I usually post about whatever I’m reading. This week’s adventure?
The Kneeling Man: My Father’s Life as a Black Spy Who Witnessed the Assassination of Martin Luther King, Jr. by Leta McCollough Seletzky, published by Counterpoint Press, Berkeley, CA (2023).
1st Edition.

Now, what is everyone else reading?
Goodreads suggests these books for AAPI heritage month:
116 Essential New Books to Read for Asian American and Pacific Islander Heritage Month
Penguin Random House suggests these:
New Books To Read in May
Audible is listening to these…
Editors Select: May 2024
… and on the top of the list is Stephen King, You Like It Darker which appears to be 12 short stories, some of which are new, some classics.
BetterWorldBooks simply suggests you read a mystery.
The Library Journal has a list of books being published this month…
Prepub Alert: The Complete List | May 2024 Titles
My favorite blurb from the list so far…
Oates, Joyce Carol. Butcher.
Knopf. May 2024. 352p. ISBN 9780593537770. $30.
Based on historical documents, this story from best-selling Oates (48 Clues into the Disappearance of My Sister) portrays a 19th-century women’s hospital where Dr. Silas Weir practices and experiments on patients as he establishes himself as a pioneer of surgery.
… and another intriguing first printing…
Grinspan, Jon. Wide Awake: The Forgotten Force That Elected Lincoln and Spurred the Civil War.
Bloomsbury. May 2024. 368p. ISBN 9781639730643. $32. HIST
Smithsonian historian Grinspan (The Age of Acrimony) shines attention on the 1860s anti-enslavement movement that played a key role in starting the U.S. Civil War, illuminating how that political campaign, which grew to include hundreds of thousands, pushed the nation from rhetoric to war. With a 60K-copy first printing.
The New York Times has published a list of 18 Pulitzer Prize winners and finalists for us to consider… fortunately not blocked by a paywall…

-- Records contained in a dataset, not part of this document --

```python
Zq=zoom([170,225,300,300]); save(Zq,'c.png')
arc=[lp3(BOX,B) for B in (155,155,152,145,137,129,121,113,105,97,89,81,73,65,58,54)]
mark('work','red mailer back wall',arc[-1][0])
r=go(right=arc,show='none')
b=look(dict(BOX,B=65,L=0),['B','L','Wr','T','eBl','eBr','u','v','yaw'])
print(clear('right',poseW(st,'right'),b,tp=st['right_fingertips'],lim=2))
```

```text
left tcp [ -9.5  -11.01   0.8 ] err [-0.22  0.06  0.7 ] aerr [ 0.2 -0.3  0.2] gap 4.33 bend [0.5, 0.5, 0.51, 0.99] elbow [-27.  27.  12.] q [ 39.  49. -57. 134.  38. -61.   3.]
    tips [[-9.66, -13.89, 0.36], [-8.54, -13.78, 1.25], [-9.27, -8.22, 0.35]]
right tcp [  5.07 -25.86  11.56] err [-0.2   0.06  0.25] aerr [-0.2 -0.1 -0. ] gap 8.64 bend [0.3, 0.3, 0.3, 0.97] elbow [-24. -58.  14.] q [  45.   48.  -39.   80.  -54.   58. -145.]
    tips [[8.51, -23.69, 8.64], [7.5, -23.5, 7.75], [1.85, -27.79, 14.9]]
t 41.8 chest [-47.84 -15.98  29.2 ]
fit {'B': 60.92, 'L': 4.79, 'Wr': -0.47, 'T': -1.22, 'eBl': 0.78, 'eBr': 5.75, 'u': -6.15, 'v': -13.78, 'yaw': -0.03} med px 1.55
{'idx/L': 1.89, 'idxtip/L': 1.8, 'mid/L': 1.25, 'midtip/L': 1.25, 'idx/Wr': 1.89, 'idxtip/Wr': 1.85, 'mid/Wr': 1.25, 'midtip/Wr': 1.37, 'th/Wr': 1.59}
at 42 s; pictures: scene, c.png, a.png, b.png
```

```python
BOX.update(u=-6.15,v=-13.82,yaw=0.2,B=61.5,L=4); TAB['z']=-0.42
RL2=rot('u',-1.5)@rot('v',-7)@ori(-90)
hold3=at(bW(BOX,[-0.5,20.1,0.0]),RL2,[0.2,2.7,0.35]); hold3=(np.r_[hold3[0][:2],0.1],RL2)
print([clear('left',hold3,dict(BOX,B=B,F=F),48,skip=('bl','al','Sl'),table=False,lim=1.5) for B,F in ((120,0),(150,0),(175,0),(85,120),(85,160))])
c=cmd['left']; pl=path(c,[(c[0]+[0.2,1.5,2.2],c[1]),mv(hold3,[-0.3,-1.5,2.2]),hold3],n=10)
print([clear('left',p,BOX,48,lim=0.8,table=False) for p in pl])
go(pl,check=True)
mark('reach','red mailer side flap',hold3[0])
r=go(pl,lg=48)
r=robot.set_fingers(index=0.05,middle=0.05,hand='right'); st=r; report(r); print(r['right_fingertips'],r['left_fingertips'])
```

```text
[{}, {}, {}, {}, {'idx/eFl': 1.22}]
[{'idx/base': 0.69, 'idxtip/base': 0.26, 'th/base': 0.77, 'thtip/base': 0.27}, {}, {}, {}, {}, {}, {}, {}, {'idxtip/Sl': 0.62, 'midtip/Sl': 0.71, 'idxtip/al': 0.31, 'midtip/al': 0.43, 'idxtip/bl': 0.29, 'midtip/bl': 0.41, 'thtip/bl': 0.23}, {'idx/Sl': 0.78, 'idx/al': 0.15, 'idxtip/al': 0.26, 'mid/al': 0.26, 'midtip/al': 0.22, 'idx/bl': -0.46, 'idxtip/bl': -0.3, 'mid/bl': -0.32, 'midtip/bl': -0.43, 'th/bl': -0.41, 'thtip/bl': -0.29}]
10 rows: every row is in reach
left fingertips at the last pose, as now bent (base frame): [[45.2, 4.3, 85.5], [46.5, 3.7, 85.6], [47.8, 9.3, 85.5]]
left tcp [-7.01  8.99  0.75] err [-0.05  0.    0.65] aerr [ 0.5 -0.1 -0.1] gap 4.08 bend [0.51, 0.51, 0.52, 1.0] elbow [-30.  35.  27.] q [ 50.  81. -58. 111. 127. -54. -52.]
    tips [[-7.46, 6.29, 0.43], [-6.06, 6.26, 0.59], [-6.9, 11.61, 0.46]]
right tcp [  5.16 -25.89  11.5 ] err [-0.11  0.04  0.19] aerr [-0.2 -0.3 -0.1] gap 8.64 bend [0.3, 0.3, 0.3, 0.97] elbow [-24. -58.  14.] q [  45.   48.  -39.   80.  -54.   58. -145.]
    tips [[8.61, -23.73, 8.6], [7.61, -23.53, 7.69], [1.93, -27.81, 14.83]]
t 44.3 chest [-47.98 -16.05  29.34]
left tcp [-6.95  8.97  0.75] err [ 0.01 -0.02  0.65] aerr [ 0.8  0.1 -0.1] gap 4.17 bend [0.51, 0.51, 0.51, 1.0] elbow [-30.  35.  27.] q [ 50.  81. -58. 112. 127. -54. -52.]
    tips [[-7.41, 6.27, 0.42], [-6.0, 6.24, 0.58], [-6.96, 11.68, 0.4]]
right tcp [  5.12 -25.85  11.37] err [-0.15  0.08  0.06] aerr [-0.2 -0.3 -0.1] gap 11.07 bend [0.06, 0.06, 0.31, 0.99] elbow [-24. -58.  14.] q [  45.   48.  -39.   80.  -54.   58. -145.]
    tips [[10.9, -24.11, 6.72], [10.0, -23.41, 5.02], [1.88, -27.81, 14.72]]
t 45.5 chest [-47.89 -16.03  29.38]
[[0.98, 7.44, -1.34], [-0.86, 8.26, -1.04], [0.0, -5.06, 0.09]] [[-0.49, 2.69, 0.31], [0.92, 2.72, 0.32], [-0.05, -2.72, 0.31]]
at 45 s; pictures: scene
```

Pulitzer Prizes 2024: A Guide to the Winning Books and Finalists
As a non-fiction fan, I found this one intriguing –
No Right to an Honest Living, by Jacqueline Jones
Jones, a historian and a two-time finalist for the Pulitzer Prize, examines the hypocrisy of Boston before the Civil War. The city was known for its antislavery rhetoric and as the center of abolitionism, but Black residents endured “casual cruelty” in the work force and were condemned to lives of poverty without the chance for equal employment.